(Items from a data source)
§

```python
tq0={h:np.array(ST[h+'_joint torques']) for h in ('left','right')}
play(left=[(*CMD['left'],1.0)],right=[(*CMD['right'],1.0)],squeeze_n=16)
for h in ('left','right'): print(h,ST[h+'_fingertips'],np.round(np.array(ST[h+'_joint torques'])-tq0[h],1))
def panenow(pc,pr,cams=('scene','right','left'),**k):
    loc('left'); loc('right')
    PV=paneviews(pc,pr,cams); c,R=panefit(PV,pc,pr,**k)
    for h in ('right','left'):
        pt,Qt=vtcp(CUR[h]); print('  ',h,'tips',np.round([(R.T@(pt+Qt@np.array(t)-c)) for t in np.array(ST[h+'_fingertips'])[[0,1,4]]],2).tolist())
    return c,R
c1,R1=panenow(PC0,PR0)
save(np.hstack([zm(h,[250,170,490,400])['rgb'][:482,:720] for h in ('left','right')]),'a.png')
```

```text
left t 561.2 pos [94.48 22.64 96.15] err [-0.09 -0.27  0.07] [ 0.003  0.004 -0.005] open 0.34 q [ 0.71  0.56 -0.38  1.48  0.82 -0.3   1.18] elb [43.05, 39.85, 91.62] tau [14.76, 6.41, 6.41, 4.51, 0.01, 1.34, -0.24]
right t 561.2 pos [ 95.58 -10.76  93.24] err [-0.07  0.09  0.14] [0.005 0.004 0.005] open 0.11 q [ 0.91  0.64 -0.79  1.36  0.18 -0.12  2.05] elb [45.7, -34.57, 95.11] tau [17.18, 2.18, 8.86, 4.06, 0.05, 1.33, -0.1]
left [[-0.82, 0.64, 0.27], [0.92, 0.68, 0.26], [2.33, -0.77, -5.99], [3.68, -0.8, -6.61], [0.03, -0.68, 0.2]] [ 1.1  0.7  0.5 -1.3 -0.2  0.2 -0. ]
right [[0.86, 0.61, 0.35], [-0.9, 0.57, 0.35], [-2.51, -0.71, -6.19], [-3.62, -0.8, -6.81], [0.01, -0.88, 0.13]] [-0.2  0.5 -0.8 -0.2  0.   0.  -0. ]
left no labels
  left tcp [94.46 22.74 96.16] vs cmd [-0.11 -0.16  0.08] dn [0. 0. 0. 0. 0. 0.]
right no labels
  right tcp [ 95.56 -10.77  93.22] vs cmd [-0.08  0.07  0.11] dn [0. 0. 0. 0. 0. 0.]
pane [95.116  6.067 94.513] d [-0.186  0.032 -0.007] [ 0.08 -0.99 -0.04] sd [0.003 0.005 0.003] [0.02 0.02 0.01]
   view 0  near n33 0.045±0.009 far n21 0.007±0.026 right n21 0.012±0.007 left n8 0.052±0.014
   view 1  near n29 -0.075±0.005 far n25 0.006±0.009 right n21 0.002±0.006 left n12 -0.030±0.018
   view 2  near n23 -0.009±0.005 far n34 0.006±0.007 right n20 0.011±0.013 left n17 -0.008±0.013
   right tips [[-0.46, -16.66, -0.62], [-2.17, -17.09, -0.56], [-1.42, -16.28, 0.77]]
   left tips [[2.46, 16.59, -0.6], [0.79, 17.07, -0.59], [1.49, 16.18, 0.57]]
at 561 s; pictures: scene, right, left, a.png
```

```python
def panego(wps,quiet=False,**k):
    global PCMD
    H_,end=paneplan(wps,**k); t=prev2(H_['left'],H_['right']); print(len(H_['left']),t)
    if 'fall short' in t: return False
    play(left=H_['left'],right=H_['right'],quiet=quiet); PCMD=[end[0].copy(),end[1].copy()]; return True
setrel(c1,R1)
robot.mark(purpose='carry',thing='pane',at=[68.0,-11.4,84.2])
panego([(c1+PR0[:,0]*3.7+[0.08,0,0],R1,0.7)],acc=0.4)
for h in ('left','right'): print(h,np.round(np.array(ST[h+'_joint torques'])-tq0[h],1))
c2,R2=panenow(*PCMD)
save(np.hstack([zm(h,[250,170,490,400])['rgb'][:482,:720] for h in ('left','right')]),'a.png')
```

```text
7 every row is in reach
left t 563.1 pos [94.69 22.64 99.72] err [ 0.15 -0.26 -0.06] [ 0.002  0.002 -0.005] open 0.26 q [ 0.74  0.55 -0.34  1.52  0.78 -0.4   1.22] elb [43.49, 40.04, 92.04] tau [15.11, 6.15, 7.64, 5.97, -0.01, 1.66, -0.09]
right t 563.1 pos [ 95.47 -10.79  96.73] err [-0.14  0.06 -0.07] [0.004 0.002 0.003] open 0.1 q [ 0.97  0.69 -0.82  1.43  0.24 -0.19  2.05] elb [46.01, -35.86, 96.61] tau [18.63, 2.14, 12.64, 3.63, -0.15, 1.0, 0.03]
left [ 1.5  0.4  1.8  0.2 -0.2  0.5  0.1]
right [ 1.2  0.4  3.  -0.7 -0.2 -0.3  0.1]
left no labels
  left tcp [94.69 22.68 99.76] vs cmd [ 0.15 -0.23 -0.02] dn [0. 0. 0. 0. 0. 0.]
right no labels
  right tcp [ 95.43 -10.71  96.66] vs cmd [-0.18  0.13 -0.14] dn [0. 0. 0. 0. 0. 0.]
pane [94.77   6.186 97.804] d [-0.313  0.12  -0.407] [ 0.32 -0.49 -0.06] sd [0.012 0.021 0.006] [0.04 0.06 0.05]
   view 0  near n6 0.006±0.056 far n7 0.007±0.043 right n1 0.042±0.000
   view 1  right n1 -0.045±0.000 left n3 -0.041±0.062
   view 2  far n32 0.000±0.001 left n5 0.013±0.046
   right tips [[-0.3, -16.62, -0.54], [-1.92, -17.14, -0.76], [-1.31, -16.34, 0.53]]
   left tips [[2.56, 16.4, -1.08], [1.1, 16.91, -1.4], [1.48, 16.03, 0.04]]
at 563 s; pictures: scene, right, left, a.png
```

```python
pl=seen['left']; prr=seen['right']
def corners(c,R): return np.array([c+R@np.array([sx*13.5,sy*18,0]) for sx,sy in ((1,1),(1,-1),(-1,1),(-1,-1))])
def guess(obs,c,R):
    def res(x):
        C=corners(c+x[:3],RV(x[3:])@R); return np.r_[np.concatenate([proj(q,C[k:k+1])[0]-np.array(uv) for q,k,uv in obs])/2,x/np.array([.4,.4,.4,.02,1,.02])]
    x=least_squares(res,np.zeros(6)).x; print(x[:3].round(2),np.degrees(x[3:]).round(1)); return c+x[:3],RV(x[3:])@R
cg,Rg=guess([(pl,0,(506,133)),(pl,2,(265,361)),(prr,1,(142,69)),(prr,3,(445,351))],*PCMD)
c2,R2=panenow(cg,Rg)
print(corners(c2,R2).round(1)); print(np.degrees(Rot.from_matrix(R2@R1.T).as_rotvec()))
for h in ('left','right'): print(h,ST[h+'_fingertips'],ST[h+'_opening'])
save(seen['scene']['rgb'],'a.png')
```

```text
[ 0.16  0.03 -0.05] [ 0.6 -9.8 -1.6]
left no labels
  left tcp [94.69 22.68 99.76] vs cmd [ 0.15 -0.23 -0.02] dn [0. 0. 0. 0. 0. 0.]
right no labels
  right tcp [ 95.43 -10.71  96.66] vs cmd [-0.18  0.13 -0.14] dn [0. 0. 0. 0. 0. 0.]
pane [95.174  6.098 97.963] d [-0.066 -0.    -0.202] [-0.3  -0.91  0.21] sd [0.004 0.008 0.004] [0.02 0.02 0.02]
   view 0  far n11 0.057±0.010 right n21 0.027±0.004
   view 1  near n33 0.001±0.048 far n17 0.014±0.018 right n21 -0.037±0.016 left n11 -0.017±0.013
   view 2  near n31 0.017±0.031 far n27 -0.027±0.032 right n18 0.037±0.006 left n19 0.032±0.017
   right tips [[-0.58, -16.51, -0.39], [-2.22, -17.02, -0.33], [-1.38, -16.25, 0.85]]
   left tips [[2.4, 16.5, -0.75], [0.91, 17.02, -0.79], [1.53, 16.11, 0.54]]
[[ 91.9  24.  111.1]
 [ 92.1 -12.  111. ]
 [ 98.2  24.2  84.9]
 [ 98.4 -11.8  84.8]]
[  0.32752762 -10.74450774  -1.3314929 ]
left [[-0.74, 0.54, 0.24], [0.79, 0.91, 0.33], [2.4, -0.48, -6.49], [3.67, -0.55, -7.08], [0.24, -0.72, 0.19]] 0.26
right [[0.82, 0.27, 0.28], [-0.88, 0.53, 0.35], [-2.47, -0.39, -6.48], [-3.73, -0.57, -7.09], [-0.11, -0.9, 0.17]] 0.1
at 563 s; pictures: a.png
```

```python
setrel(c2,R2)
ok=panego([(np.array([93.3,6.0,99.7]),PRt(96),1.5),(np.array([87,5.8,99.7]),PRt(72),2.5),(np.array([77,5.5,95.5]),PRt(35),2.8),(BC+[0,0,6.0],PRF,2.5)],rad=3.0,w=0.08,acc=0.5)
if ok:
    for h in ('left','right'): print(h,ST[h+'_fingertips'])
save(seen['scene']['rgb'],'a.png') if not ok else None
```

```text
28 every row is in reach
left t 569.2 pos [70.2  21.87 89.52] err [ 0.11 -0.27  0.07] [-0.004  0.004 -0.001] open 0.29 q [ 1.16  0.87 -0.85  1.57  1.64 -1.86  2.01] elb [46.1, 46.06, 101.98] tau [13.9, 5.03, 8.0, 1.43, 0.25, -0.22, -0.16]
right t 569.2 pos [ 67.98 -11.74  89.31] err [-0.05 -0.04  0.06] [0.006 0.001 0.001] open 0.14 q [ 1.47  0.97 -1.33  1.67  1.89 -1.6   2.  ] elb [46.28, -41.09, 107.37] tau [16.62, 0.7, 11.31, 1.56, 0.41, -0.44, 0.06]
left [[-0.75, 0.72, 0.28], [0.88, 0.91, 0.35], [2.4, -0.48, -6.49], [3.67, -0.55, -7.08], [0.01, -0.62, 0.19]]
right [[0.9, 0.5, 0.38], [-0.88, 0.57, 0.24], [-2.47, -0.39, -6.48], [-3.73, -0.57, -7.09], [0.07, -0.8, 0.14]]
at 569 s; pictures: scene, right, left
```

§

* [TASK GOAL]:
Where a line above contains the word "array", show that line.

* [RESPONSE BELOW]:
tq0={h:np.array(ST[h+'_joint torques']) for h in ('left','right')}
for h in ('left','right'): print(h,ST[h+'_fingertips'],np.round(np.array(ST[h+'_joint torques'])-tq0[h],1))
        pt,Qt=vtcp(CUR[h]); print('  ',h,'tips',np.round([(R.T@(pt+Qt@np.array(t)-c)) for t in np.array(ST[h+'_fingertips'])[[0,1,4]]],2).tolist())
for h in ('left','right'): print(h,np.round(np.array(ST[h+'_joint torques'])-tq0[h],1))
def corners(c,R): return np.array([c+R@np.array([sx*13.5,sy*18,0]) for sx,sy in ((1,1),(1,-1),(-1,1),(-1,-1))])
        C=corners(c+x[:3],RV(x[3:])@R); return np.r_[np.concatenate([proj(q,C[k:k+1])[0]-np.array(uv) for q,k,uv in obs])/2,x/np.array([.4,.4,.4,.02,1,.02])]
ok=panego([(np.array([93.3,6.0,99.7]),PRt(96),1.5),(np.array([87,5.8,99.7]),PRt(72),2.5),(np.array([77,5.5,95.5]),PRt(35),2.8),(BC+[0,0,6.0],PRF,2.5)],rad=3.0,w=0.08,acc=0.5)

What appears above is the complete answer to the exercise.